- Genre: Drama
- Written by: Robert Presnell Jr.
- Directed by: Jerry Jameson
- Starring: Robert Reed Hope Lange Sylvia Sidney Robin Mattson
- Country of origin: United States
- Original language: English

Production
- Running time: 90 min.
- Production companies: Chuck Fries Productions, Inc. NBC Entertainment

Original release
- Network: NBC
- Release: February 18, 1975

= The Secret Night Caller =

1975 American television film

The Secret Night Caller, is a 1975 American television film directed by Jerry Jameson.

== Plot ==
Husband, father and IRS tax agent Fred Durant, despite being a respected suburbanite, is often plagued by lewd thoughts. To satisfy his thoughts, in the evening, he anonymously calls women and releases his perverse thoughts on them. During one of these calls, Charlotte, a coworker who works in Fred's office hears these calls and is so shocked by them that she winds up hospitalized after a car accident. After this, Fred confesses his lewd desires to a psychiatrist.

After being emasculated by his wife and mother, Fred empowers himself with obscene phone calls. Later, he attacks his wife and a stripper who shames him. In the final act, Fred drunkenly babbles about his regrets and his sexless marriage prior to exploding with rage.

== Production ==
It was released in February 18, 1975 on NBC.

== Reception ==
Steven Puchalski of Shock Cinema Magazine criticized the script's psychology, stating that it was "all too simplistic" and called the finale a "mess of bad decisions and violence." However, he did praise Robert Reed's performance as Durant, saying "Damn, I didn't think Reed had it in him!". He also stated, "you almost begin to sympathize with this disturbed schmuck." when referring to Durant's mental breakdown. Cranky Lesbian also praised Reed's performance, stating it was "wonderfully sensitive" and "tightly controlled". She criticized the film's tonal shifts, noting that although the first half was "relatively amusing," the second half became "just plain dark".

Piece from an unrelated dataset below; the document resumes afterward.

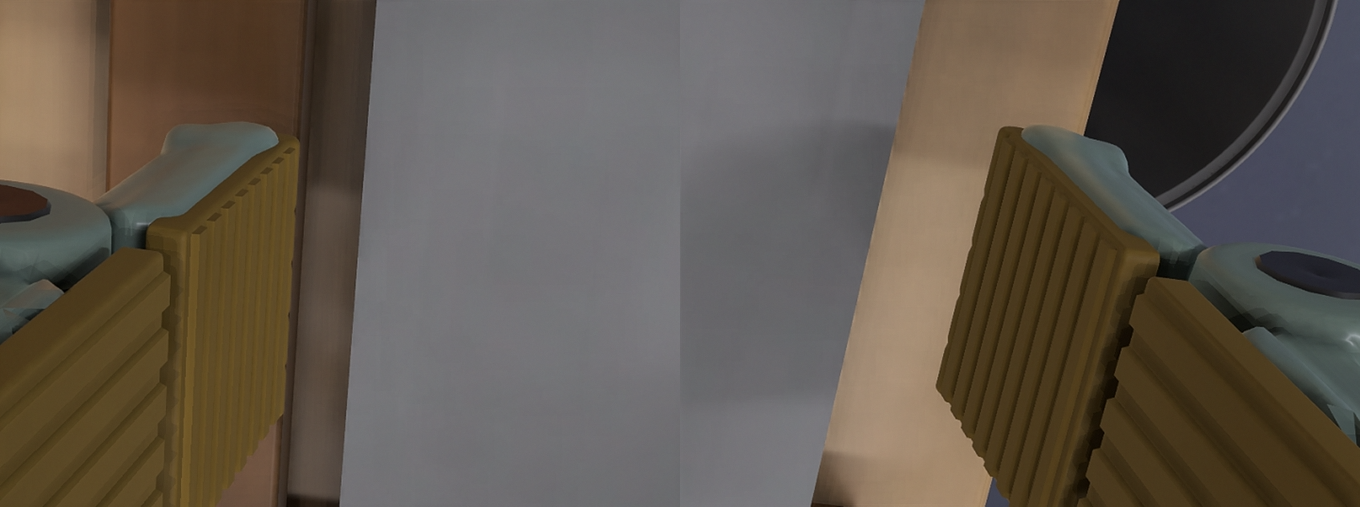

Lisa Marie Bowman of The Shattered Lens noted that Durant was meant to come across as being the exact opposite of Mike Brady of The Brady Bunch, stating that "whereas Mike Brady was the perfect father, Freddy is cold, distant, and repressed". She stated that although Fred was surrounded by a "fine" supporting cast, it was "impossible not to associate Robert Reed with the show". A reporter of The Evening News also noted the contrast, stating that the role of Durant was "offbeat casting for Reed".